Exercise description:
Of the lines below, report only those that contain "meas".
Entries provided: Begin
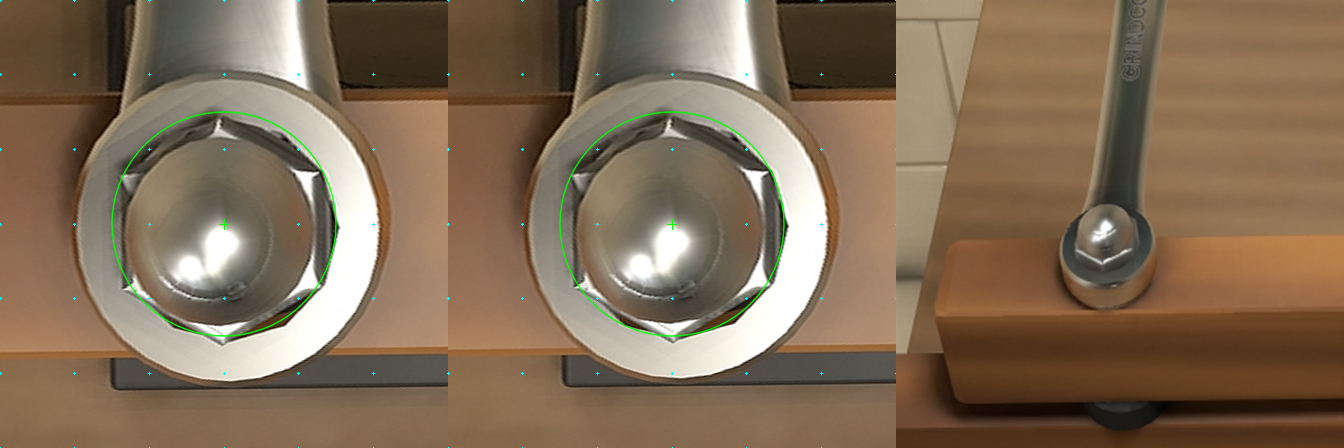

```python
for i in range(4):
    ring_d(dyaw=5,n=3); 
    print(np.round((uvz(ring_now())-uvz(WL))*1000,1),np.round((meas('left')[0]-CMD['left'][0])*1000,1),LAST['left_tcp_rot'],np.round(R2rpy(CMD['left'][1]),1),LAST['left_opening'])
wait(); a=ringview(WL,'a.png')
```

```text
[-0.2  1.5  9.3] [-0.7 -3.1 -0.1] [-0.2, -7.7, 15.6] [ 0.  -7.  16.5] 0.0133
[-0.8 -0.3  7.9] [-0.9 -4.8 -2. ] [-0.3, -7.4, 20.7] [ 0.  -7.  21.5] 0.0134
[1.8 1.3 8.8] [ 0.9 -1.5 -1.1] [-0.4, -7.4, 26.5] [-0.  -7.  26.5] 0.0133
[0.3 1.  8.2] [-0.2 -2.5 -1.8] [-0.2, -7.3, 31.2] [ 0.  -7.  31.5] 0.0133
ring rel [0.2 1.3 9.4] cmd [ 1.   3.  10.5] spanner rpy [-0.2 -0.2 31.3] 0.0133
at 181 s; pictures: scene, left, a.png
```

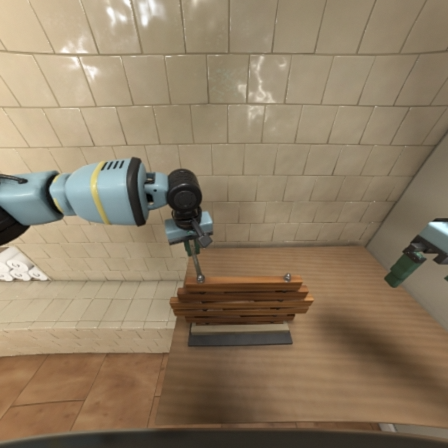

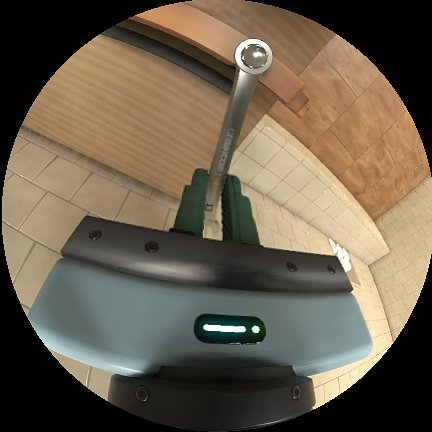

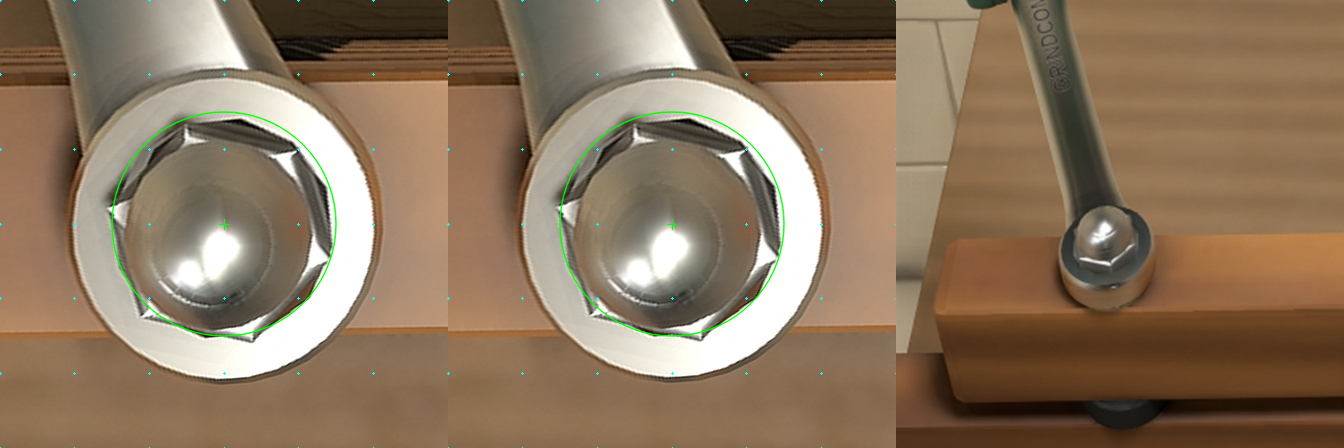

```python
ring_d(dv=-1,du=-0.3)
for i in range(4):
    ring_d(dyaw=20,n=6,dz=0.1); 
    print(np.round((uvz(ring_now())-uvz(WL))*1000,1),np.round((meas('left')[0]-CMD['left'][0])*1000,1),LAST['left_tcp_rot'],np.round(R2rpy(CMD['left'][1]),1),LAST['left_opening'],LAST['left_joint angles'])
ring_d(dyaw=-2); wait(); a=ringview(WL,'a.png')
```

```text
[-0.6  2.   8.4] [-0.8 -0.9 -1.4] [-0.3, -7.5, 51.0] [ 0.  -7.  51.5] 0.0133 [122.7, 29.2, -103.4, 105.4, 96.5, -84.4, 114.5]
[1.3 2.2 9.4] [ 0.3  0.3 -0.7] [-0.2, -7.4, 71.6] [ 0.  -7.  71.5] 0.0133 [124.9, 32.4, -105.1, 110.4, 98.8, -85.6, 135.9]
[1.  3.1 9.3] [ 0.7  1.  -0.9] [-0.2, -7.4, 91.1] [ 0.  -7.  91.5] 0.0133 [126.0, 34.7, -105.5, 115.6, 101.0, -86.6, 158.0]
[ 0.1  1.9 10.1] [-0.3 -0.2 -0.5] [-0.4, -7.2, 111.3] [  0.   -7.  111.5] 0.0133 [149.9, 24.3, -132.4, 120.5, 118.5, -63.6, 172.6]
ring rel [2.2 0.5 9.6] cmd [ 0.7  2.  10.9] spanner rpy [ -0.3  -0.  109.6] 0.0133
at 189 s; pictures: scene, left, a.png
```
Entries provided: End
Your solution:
    print(np.round((uvz(ring_now())-uvz(WL))*1000,1),np.round((meas('left')[0]-CMD['left'][0])*1000,1),LAST['left_tcp_rot'],np.round(R2rpy(CMD['left'][1]),1),LAST['left_opening'])
    print(np.round((uvz(ring_now())-uvz(WL))*1000,1),np.round((meas('left')[0]-CMD['left'][0])*1000,1),LAST['left_tcp_rot'],np.round(R2rpy(CMD['left'][1]),1),LAST['left_opening'],LAST['left_joint angles'])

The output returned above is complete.